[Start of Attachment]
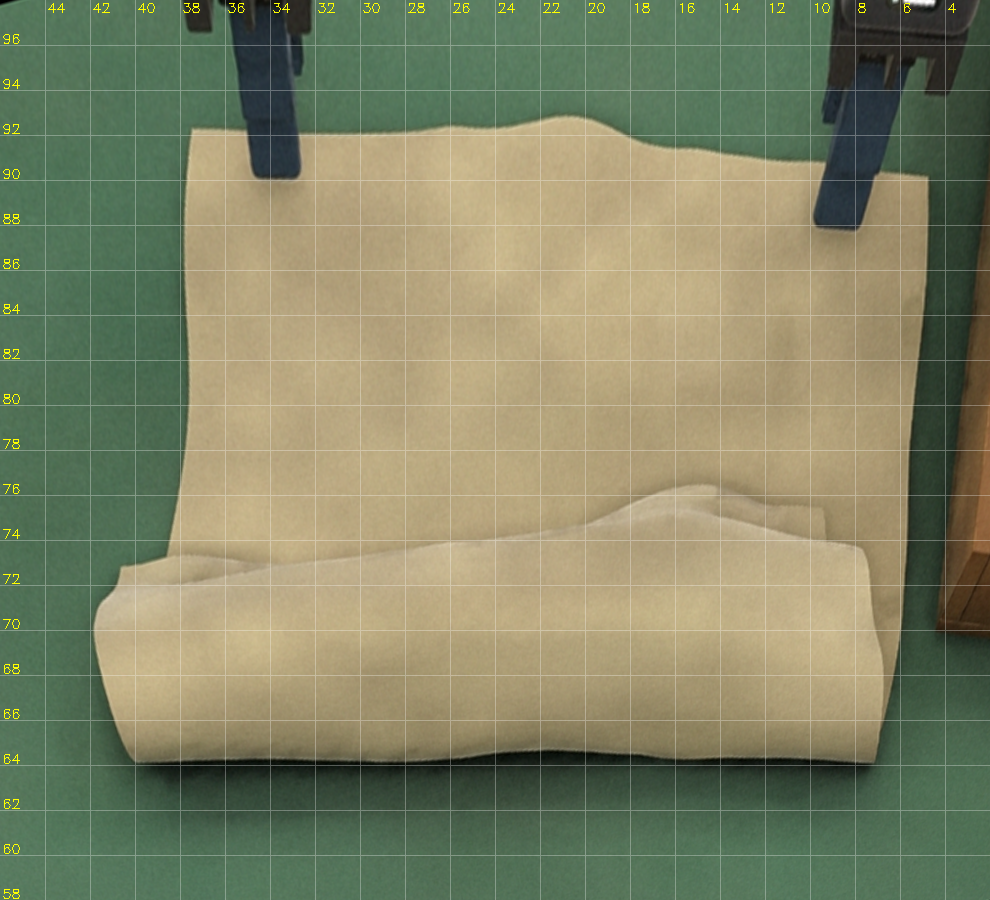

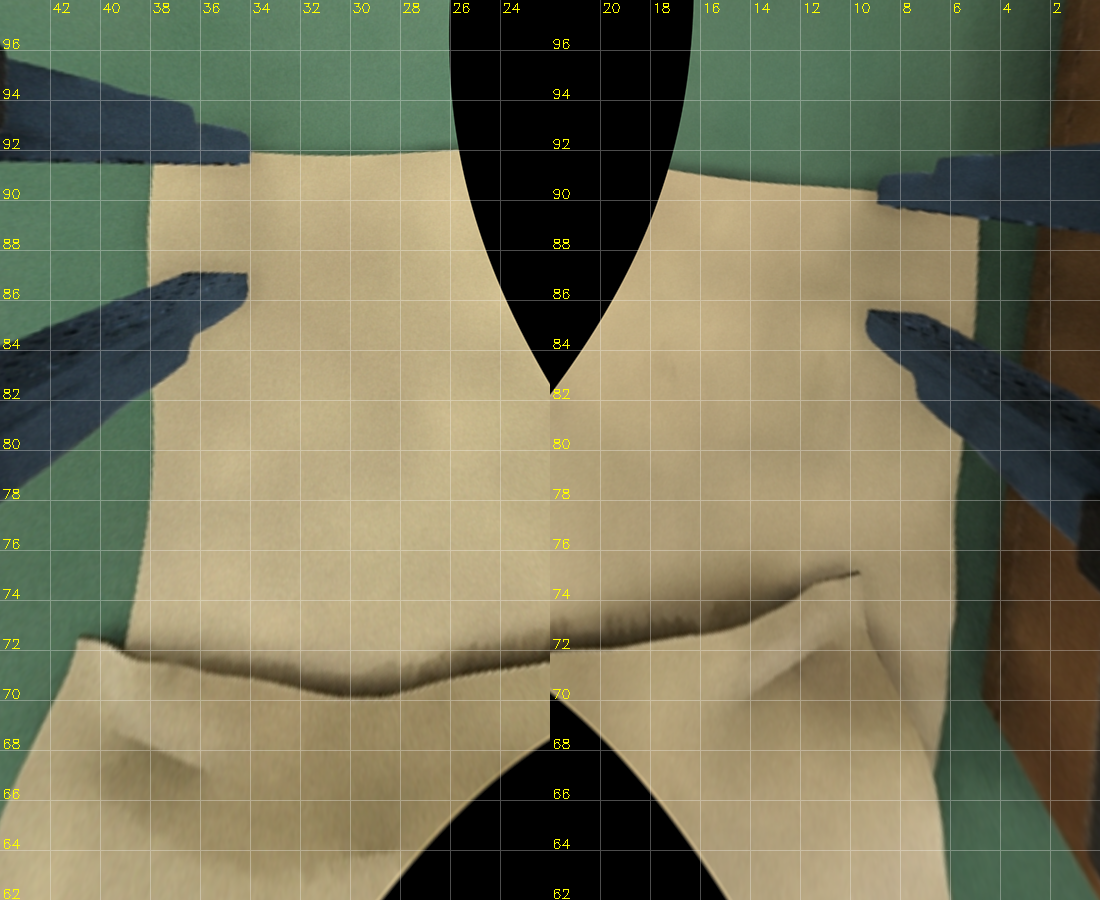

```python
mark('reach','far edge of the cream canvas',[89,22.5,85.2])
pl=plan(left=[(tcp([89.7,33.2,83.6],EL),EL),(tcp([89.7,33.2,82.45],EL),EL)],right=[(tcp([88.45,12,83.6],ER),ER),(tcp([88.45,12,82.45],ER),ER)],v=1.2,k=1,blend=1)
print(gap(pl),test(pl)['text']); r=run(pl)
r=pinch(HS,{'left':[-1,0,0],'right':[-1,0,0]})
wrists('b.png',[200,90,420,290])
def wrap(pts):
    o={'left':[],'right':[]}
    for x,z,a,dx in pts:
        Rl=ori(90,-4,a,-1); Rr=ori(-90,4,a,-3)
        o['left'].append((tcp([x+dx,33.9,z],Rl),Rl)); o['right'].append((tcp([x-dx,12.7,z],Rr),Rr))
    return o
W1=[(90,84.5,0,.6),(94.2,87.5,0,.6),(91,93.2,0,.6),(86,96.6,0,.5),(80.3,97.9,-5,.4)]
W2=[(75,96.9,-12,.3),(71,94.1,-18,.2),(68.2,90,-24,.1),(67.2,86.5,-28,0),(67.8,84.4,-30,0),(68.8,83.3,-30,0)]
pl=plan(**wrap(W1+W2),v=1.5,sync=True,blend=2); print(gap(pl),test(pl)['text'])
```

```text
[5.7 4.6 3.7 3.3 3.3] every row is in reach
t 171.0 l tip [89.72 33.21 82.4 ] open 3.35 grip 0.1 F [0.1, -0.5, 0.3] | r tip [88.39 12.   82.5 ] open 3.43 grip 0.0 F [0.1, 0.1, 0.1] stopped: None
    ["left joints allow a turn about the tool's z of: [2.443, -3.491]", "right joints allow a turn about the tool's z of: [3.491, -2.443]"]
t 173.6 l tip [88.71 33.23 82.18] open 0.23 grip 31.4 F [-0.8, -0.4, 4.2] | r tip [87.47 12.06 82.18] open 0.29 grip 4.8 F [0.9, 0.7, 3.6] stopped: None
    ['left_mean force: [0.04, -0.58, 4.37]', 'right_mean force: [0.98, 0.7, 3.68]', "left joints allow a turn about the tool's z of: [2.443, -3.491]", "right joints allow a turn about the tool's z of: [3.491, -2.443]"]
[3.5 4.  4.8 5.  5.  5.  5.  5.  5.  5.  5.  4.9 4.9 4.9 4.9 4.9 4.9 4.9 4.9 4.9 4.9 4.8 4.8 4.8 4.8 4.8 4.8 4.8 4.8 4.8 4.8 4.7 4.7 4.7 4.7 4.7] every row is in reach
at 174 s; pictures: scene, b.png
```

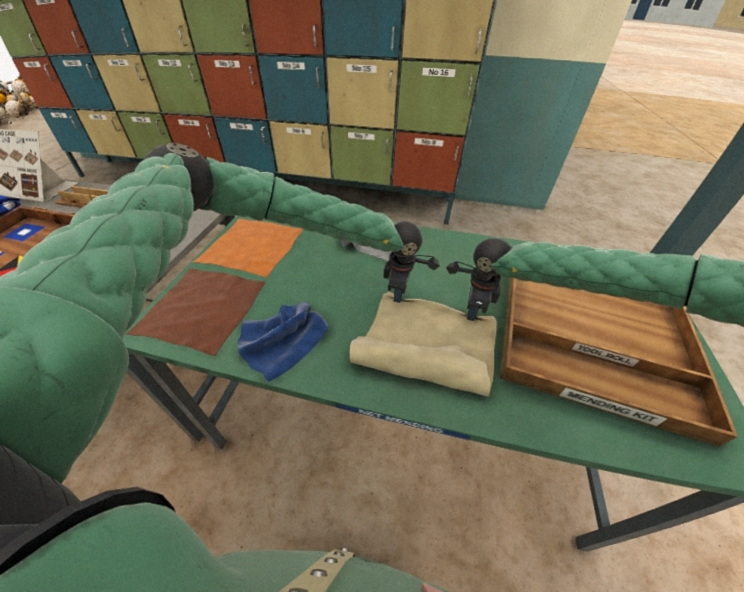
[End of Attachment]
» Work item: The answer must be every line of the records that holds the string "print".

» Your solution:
print(gap(pl),test(pl)['text']); r=run(pl)
pl=plan(**wrap(W1+W2),v=1.5,sync=True,blend=2); print(gap(pl),test(pl)['text'])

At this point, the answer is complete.